Matt Wallner, USM’s super-sized freshman, is adjusting well to Mississippi, Division I baseball.

Southern Miss baseball coach Scott Berry calls Matt Wallner, his freshman sensation, “Big ‘Un.”

Wallner is that. In fact, he’s huge – 6 feet, 5 inches tall, long-limbed, broad-shouldered, a strapping, stream-lined 228 pounds. He ever more fills up a batter’s box.

Wallner is much more than large. As a pitcher, he hits 97 mph on his fast ball and has a wicked, mid-80s slider that breaks sharply. He throws both for strikes. He is working on a change-up. He just hasn’t needed it yet. As a hitter, he possesses stunning power. As a center fielder, he runs down gappers with a long, graceful stride that belies his speed.

He hails from Paul Bunyan country, Forest Lake, Minn., about 30 miles north of Minneapolis-St. Paul, and so I know what you are thinking: What is this just-turned-19-year-old from way up yonder doing playing his college baseball 1,118 miles away in Hattiesburg, and how in the world did Berry get him?

USM pitcher/center fielder Matt Wallner

Let’s get to that last part first. Wallner, who hit only two home runs as a 185-pound high school junior, committed before his senior season to North Dakota.

“I wasn’t that highly recruited at that point,” Wallner said Tuesday night. “I liked the North Dakota coaches and it was relatively close to home.”

And then North Dakota dropped baseball and Wallner, still a growing boy, became an 18-year-old, college baseball free agent. Southern Miss assistant coach Chad Calliet called North Dakota coaches to ask about a couple of other players. North Dakota coaches told Calliet they needed to look at Wallner.

One look is all it took. Trust me on this if you never trust me on anything else: One look is all it takes.

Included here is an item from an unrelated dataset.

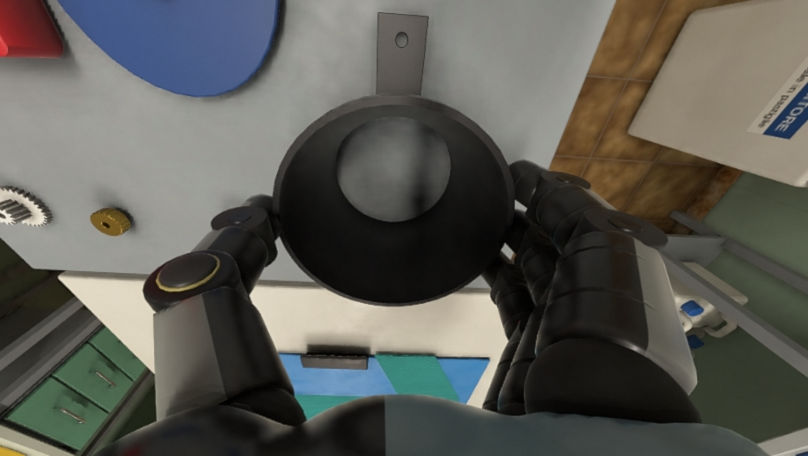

USM beat out Kentucky, Minnesota, defending national champion Coastal Carolina, Creighton, Illinois, Indiana and others for Wallner’s services. And then Wallner was drafted in the 31st round by the nearby Minnesota Twins, and USM had to fight that fight. It surely helped that Brian Dozier, slammer of 42 home runs for the Twins in 2016 and one of Wallner’s heroes, was a USM guy. When Wallner, the Gatorade Player of the Year in Minnesota, threw out the first pitch at a Twins game last summer, guess who caught it? Yep: Dozier.

Scott Berry

And then, last fall, those of us who follow college baseball closely began to hear Bunyan-esque tales about the kid from Minnesota who was dominating in Golden Eagle fall practices, hitting mammoth home runs and throwing the ball by some proven USM hitters.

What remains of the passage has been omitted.